AYOJAKARTA.COM - Dalam sidang lanjutan kasus Pembunuhan Brigadir J atau Nofriansyah Yosua Hutabarat dengan salah satu terdakwanya yakni Richard Eliezer pada Senin, 26 Desember 2022 menghadirkan 3 saksi ahli.
Dimana ketiga saksi tersebut dihadirkan sebagai saksi ahli, untuk meringankan bagi Richard Eliezer dalam persidangan.
Liza Marielly Djaprie, ahli Psikologi Klinis memberikan keterangan bahwa Richard Eliezer saat pertama kali ditemui terlihat sangat cemas bahkan menghindari kontak mata dengannya.
Baca Juga: Hadirkan 3 Saksi Ahli, Ronny Talapessy: Richard Eliezer Berpeluang Penghapusan Pidana!
Richard Eliezer menunjukkan sikap cemas tersebut pasca insiden berdarah di Duren Tiga tanggal 8 Juli 2022.
Dimana saat itu ia menghadapi situasi yang amat tertekan atas perintah atasannya Ferdy Sambo untuk menghabisi nyawa kerabatnya sendiri yakni Yosua.
Diantara saksi ahli yang dihadirkan di persidangan yakni Psikolog Klinik Dewasa Liza Marielly Djaprie, Psikolog Forensik Reza Indragiri Amriel, dan Ahli Filsafat Moral Romo Franz Magnis Suseno.
Romo Magnis menilai bahwa perintah Ferdy Sambo kepada Richard yang diminta untuk menghabisi Brigadir Yosua merupakan perintah yang sangat sulit ditolak.
Menurutnya hal ini berkaitan dengan teori relasi kuasa, dari jenjang pangkat Bharada E dengan Ferdy Sambo memiliki sekat tingkatan yang sangat jauh.
Itulah mengapa Bharada E tidak bisa menolak perintah Ferdy Sambo meskipun perintah untuk menghabisi sahabatnya Brigadir Yosua.
Selain itu, dalam lingkungan Kepolisian sudah menjadi tradisi bahwa perintah atasan menjadi wajib untuk dilaksanakan.
"Itu tipe perintah yang amat sulit secara psikologis dilawan.
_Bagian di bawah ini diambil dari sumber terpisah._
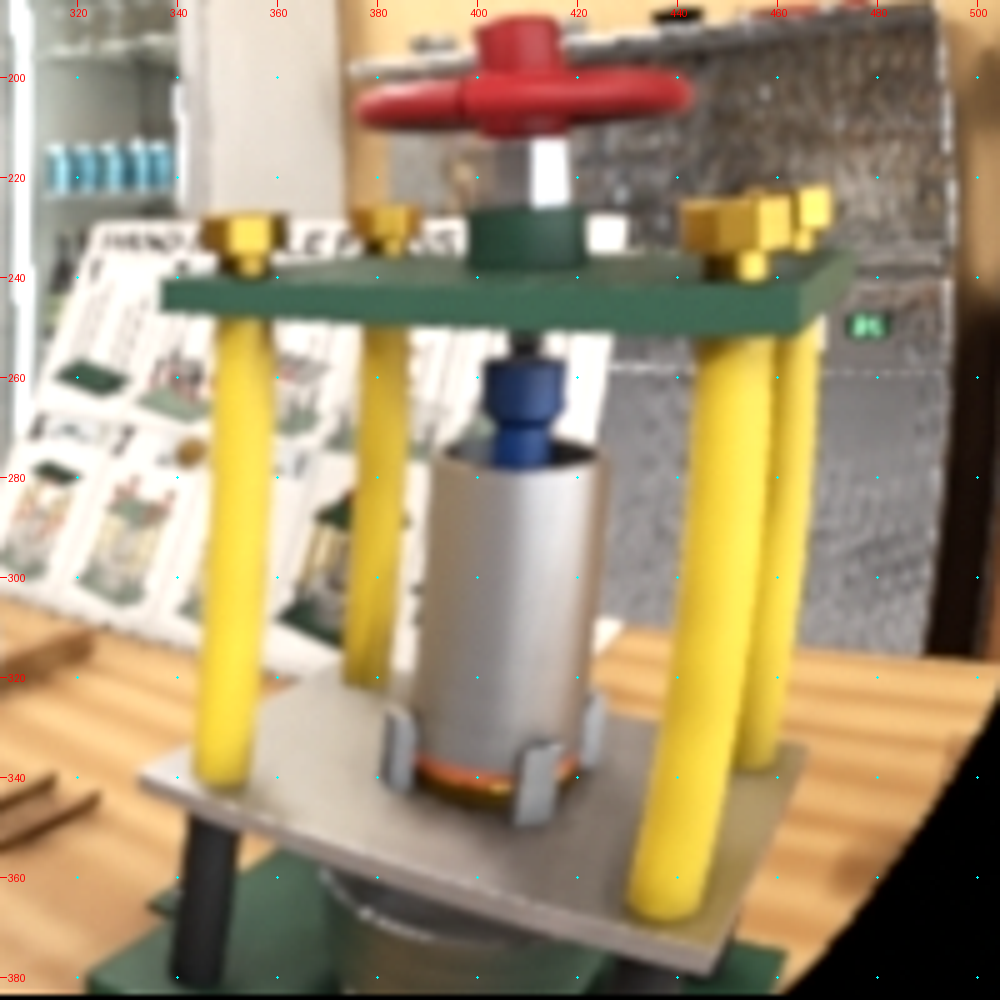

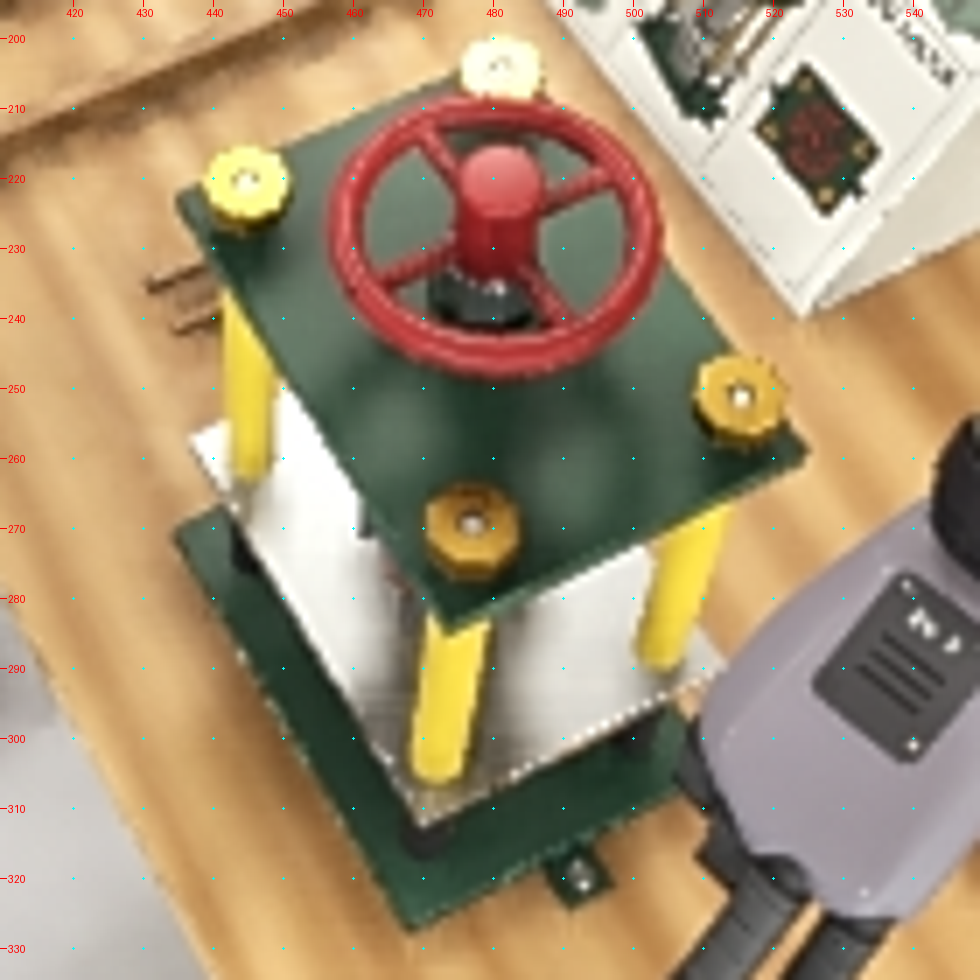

Karena siapa dia? Mungkin dia orang kecil, jauh dibawah yang memberi perintah sudah biasa laksanakan," jelas Romo Magnis.
Baca Juga: Terpopuler! Momen Chuck Putranto Tahan Tangis Ungkap Kekecewaannya pada Ferdy Sambo: Bapak Tega..
Sehingga, Bharada E tetap menuruti perintah atasannya untuk menembak Brigadir Yosua meskipun dalam hati kecilnya menolak.
Meskipun dalam etika tindakan Bharada E dinilai wajar karena menuruti perintah atasan, namun hal tersebut tetap menjadi suatu kesalahan.
Sehingga pasca menembak Yosua, Richard Eliezer menunjukkan sikap begitu cemas bahkan terlihat ketika pertama kali bertemu dengan Liza Marielly Djaprie, ahli psikolog klinis
Menurut Liza, saat pertama kali ia menemui Richard pada 15 Agustus 2022 untuk diperiksa, ajudan Ferdy Sambo tersebut menunjukkan tanda-tanda sangat cemas.
Bahkan, Richard juga mencoba menghindari kontak mata dengan Liza pada saat diperiksa pertama kali itu.
"Saat pertama kali bertemu itu memang kondisinya masih sangat cemas. Dia banyak sekali mainin tangan, kemudian menjaga tidak ada kontak mata, setelah itu suaranya volumenya pelan sekali," ungkap Liza.
Namun seiring berjalannya waktu pasca Lembaga Perlindungan Saksi dan Korban (LPSK) mendampingi Richard sebagai justice collaborator, ia menjadi lebih tenang dan berani menyampaikan keterangan di persidangan.
"Setelah Richard didampingi oleh LPSK, itu dia kondisi jauh lebih tenang, kemudian lebih bisa kontak mata, lebih santai, lebih bisa tektokannya tuh lebih enak," jelas Liza.
Berdasarkan tes Minnesota Multiphasic Personality Inventory (MMPI) menggunakan alat pendeteksi kebohongan, Liza menyampaikan hasil asesmen Richard terlihat memberikan keterangan yang jujur.
"Dalam arti Richard berkata dengan jujur, hasil-hasil asesmennya dia bisa dipertanggungjawabkan," jelas Liza.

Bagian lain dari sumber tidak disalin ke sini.